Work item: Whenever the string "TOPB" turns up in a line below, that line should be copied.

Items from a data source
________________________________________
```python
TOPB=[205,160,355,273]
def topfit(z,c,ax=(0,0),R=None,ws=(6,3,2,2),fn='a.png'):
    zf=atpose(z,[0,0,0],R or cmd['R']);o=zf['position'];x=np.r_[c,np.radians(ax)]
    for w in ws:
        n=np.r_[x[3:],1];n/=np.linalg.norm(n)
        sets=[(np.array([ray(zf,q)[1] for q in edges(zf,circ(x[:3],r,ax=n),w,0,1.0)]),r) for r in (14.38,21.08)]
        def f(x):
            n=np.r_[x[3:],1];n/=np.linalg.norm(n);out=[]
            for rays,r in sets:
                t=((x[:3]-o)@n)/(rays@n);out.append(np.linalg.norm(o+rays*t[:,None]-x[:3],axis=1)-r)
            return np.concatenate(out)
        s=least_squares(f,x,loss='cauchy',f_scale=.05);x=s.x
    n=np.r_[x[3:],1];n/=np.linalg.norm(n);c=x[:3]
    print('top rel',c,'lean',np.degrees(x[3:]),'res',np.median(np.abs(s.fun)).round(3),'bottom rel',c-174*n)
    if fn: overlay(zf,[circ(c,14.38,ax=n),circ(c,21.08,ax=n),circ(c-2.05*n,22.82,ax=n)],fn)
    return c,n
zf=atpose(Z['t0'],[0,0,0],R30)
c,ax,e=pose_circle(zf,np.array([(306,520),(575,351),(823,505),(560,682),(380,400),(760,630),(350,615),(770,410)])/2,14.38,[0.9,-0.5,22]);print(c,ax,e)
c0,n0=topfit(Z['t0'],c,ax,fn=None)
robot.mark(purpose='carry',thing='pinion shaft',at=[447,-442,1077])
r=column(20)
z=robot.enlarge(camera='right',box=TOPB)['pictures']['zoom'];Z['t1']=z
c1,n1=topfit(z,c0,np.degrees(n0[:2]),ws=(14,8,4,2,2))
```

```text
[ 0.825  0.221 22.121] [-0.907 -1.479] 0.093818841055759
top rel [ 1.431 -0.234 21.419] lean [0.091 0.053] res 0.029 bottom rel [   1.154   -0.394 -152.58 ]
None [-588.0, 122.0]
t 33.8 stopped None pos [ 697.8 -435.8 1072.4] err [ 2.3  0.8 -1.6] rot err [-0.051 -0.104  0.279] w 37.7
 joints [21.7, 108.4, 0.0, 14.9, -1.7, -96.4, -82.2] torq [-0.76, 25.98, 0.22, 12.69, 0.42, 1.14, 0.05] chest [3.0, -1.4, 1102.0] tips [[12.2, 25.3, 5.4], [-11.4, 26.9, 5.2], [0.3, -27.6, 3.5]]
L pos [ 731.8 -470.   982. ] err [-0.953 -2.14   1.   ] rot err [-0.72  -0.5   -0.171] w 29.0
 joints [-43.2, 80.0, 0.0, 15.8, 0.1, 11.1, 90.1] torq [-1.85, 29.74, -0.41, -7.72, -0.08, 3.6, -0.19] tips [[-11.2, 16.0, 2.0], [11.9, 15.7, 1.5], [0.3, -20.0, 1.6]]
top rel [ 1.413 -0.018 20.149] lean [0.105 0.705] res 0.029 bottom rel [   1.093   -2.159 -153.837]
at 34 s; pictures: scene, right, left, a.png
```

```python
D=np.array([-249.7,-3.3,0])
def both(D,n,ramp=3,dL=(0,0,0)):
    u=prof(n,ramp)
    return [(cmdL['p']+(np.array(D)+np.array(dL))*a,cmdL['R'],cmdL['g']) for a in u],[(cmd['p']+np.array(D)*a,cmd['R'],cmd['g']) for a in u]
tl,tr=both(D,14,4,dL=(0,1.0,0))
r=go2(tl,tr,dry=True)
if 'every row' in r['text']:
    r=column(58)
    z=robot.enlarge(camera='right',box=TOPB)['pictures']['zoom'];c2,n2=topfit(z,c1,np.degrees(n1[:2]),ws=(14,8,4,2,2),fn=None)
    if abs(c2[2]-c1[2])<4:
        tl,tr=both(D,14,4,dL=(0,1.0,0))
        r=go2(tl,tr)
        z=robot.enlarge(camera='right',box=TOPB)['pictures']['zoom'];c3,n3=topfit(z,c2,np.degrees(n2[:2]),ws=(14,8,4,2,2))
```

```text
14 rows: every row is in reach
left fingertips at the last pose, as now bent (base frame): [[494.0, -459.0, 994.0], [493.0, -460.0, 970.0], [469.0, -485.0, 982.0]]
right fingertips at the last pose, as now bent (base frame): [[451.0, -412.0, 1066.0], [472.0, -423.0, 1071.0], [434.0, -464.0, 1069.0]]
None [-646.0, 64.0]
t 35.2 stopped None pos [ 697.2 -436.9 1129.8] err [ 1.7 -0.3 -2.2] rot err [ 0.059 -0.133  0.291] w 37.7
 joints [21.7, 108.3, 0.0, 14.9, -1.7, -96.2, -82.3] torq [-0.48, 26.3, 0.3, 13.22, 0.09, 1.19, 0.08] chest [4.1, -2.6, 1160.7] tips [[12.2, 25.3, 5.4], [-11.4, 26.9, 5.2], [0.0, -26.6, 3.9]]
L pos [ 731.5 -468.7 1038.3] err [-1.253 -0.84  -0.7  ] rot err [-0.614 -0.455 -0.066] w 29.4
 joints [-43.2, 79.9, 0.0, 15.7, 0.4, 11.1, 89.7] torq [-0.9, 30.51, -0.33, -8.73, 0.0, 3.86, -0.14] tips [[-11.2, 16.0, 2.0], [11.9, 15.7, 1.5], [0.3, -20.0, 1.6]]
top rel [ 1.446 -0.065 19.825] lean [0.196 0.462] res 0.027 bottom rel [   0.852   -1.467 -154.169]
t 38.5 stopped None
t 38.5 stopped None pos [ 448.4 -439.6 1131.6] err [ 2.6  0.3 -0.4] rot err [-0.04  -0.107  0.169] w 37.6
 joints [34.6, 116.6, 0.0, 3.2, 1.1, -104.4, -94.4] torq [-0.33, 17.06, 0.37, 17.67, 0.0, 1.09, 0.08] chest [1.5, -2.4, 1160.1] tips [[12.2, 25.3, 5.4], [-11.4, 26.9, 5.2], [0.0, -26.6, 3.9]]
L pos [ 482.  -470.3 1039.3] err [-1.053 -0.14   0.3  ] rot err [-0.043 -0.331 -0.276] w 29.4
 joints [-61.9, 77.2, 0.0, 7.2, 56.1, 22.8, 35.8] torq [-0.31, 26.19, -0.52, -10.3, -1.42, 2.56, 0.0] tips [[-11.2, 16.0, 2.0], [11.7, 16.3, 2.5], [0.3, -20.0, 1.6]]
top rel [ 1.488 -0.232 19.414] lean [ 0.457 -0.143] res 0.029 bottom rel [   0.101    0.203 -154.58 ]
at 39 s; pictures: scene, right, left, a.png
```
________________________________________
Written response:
TOPB=[205,160,355,273]
z=robot.enlarge(camera='right',box=TOPB)['pictures']['zoom'];Z['t1']=z
    z=robot.enlarge(camera='right',box=TOPB)['pictures']['zoom'];c2,n2=topfit(z,c1,np.degrees(n1[:2]),ws=(14,8,4,2,2),fn=None)
        z=robot.enlarge(camera='right',box=TOPB)['pictures']['zoom'];c3,n3=topfit(z,c2,np.degrees(n2[:2]),ws=(14,8,4,2,2))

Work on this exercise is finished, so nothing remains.